Meet Matthew Brand. With an intelligence so great that it can't be quantified Brand could do great important things. He has the ability to change what we know about physics, mathematics...any field that draws his interest. Unfortunately he's also a psychopath.
When his son is shot down by the police despite having done nothing wrong Brand wants what any parent in his position would want- his son back, and revenge against the police involved. But he doesn't have to just want; Brand has the power to do both.
After he has murdered all of the policeman involved in the killing, Brand's megalomania overrides his genius- he tells the world where he can be found. He wants an audience as his son regains life. The story gets a little murky here, and for some reason Brand is unable to deliver. Instead he sits laughing, as gunfire destroys the equipment he has set up for his work.

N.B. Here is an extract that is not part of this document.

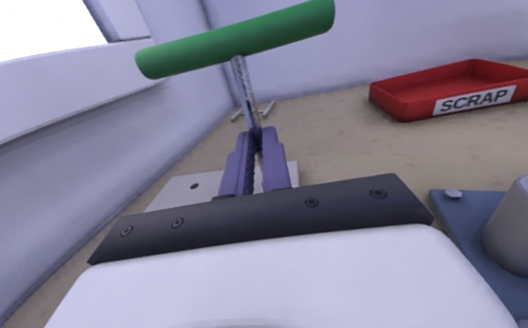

Rather than execute Brand or imprison him, he is sentenced to a new device called the wall. There he sits in suspended animation. He is being kept alive so scientists can study his brain and gain an understanding of how it is different. There he sits for ten years, alive but insentient and unknowing.

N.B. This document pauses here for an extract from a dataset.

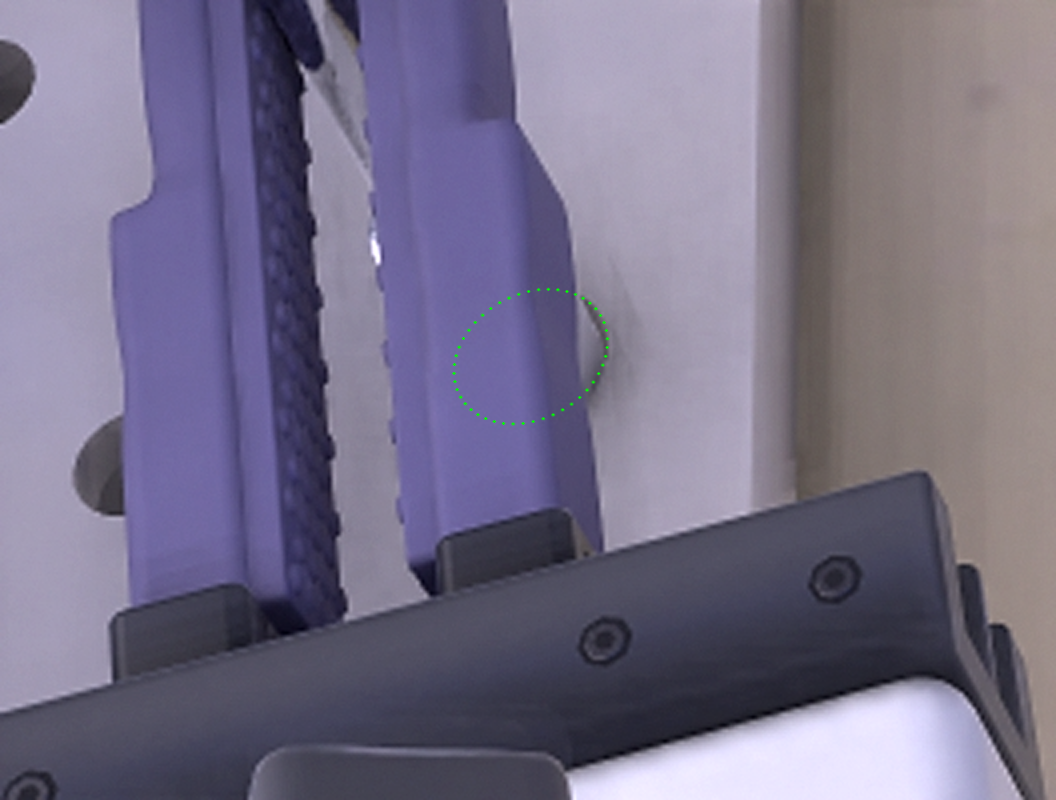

Until he escapes ten years later.
Much of this backstory is told in excerpts of a book written by journalist Jeffrey Dillon. His book is considered the definitive work on Brand and has made Jeffrey rich and brought him a modicum of fame.
Brand is still committed to bringing his son back. To do this he needs bodies. He knows just where to get them- the relatives of the cops that killed his boy.

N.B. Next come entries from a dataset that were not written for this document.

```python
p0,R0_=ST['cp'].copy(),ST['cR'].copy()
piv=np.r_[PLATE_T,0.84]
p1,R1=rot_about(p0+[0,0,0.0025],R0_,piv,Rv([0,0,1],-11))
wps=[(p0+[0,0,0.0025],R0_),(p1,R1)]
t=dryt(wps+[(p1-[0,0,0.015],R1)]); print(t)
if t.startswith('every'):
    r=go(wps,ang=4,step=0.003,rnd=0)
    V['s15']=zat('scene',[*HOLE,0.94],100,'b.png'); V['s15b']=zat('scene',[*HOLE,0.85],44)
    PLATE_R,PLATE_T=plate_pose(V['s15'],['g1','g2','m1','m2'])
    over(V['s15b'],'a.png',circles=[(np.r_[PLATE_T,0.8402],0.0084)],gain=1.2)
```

Allison is climbing the ladder at the FBI, at the expense of her family life. She jumps at the chance to lead the detail tasked with tracking Brand down.
Rally was Brand's wife, now remarried. She is his one weakness - his adoration for his ex wife causes Brand to take risks he knows are not smart. Rally still loves Brand, but knows he's insane. She thinks his attempts to bring their son back are an abomination, and she wants him to stop killing.
David Beers weaves a taut psychological thriller. He deftly jumps from one point of view to another, giving the reader a keen understanding of their perspectives. At times he presents Brand in a sympathetic enough light that you begin to feel a bit sorry for him. Then he has him incinerate four FBI agents or kidnap a three year old child and effectively end his life.
So the book goes, whipping the reader first this way and then the other until you can't turn the page fast enough. Beers is expert in his pacing. He brings the action to a boiling point, calamity occurs...and the next chapter is a flashback. The affect leaves the reader in breathless anticipation.
His portrayal of Brand is superb. When Rally tries to stop him by driving a knife in his belly he reacts by breaking her neck. The villain is disconsolate. We sit and what his madness takes over as he goes from tears to rage, determined that their must be someone to blame for Rally's death. He never considers placing the blame where it belongs, on himself.
Likewise, there is never any consideration of whether bringing his son back is appropriate or if there will be a downside. Simply by want of Brand possessing the ability to do so, it must be done- regardless of the death toll it requires.
There are a few small issues keeping it from being a five star work.
For some reason there is no explanation of the science Brand is using to reanimate his son. It requires living but immobile victims, and tubes running from the victims to a large receptacle. But that's all we get.
And there are a couple of implausible situations. For instance at one point a woman on Brand's hit list has layers of police protection- there is simply no way for a civilian to get to her. Brand's answer is kill one of the officers on the detail, disguise himself, and impersonate the officer. This he does, sharing a car ride with the Allison at one point and even having a conversation with his victim-to-be at another. For some reason a policeman no one has ever seen before doesn't ring any alarm bells with the other officers and agents.
But these are minor issues, and are easily over shadowed by the rest of the book. Excellent writing, plausible dialogue, a believable look into the mind of a madman. Just a great read.